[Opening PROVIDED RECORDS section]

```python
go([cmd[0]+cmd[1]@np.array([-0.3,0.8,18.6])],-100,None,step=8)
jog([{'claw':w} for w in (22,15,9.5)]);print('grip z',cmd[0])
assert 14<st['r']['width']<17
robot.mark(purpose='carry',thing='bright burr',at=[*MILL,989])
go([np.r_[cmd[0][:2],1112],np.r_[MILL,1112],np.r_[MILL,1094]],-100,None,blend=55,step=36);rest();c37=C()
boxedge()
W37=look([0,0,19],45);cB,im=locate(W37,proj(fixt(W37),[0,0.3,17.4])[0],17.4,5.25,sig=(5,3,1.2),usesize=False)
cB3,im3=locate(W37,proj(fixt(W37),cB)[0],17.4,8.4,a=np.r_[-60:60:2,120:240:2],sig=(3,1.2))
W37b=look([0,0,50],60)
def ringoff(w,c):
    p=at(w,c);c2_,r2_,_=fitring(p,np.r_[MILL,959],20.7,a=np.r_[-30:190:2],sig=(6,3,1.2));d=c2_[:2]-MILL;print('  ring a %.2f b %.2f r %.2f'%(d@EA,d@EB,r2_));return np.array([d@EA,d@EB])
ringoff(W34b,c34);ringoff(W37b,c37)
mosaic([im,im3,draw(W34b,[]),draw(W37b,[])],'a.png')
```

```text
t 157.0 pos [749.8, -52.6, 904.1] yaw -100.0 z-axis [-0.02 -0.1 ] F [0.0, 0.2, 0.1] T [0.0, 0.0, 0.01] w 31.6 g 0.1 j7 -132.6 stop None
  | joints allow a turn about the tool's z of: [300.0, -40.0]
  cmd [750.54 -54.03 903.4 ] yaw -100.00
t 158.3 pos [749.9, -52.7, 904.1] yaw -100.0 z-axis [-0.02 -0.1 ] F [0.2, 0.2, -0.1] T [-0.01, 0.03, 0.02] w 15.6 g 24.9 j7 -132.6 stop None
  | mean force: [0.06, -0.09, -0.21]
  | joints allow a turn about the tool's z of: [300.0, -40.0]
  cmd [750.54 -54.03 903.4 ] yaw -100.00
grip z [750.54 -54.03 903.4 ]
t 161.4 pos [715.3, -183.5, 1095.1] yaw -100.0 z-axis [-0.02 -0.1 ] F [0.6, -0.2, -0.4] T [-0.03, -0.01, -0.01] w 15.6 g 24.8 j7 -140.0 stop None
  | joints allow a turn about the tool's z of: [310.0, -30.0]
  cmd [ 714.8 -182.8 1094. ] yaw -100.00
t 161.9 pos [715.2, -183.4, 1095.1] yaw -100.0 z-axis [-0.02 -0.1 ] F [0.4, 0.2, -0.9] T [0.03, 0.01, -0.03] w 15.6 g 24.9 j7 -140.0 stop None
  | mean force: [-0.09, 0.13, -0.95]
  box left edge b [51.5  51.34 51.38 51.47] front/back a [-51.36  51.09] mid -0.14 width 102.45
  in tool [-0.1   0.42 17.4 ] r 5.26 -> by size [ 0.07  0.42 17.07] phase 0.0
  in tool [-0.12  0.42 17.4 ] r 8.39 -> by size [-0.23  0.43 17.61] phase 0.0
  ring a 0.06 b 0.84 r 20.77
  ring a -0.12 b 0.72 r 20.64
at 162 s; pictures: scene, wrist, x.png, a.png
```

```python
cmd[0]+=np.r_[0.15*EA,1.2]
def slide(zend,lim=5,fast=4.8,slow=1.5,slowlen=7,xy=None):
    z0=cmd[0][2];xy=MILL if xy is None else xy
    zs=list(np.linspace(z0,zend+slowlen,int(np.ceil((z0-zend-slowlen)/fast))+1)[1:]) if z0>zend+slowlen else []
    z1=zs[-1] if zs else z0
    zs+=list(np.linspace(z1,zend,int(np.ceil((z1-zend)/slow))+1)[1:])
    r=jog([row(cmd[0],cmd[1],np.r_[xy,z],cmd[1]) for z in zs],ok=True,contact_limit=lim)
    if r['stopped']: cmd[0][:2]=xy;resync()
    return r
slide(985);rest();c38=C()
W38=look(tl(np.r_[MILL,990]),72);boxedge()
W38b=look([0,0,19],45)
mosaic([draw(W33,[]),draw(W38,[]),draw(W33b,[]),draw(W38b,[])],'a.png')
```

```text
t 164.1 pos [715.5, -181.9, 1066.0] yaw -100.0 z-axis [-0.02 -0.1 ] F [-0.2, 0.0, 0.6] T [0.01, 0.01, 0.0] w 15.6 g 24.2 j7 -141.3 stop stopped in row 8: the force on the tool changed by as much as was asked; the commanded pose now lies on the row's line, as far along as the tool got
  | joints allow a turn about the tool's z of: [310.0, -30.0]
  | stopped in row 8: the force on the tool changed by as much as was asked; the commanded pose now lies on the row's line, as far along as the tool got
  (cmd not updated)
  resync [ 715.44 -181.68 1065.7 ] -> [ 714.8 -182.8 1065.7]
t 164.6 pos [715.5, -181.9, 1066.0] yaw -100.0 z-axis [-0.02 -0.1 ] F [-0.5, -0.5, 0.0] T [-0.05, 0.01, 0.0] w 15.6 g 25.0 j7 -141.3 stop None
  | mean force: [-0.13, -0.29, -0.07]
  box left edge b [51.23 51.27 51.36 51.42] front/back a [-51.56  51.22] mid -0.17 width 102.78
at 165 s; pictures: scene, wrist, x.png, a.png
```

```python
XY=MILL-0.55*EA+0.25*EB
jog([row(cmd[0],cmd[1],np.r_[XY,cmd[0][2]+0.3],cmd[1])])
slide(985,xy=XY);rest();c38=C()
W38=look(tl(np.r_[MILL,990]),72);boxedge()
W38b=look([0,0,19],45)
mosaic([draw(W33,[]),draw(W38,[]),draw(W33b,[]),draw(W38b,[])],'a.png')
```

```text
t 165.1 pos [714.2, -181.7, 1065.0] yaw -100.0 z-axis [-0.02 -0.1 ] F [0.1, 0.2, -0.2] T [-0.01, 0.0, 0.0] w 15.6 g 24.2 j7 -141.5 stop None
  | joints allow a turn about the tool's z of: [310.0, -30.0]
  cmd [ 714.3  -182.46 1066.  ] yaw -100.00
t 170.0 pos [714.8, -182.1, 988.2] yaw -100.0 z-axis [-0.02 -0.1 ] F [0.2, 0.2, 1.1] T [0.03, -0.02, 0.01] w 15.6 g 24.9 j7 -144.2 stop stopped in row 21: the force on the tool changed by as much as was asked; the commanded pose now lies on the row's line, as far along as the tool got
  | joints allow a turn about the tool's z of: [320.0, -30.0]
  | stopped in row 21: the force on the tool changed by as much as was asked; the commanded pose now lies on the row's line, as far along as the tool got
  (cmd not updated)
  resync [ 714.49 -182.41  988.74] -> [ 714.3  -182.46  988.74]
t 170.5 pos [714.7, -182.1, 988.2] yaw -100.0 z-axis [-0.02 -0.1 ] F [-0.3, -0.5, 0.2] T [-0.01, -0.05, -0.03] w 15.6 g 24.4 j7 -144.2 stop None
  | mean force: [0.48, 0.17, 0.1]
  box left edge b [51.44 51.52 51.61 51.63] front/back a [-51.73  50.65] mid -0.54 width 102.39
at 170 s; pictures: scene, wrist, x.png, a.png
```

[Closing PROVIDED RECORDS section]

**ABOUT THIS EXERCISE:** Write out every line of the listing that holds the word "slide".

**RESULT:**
def slide(zend,lim=5,fast=4.8,slow=1.5,slowlen=7,xy=None):
slide(985);rest();c38=C()
slide(985,xy=XY);rest();c38=C()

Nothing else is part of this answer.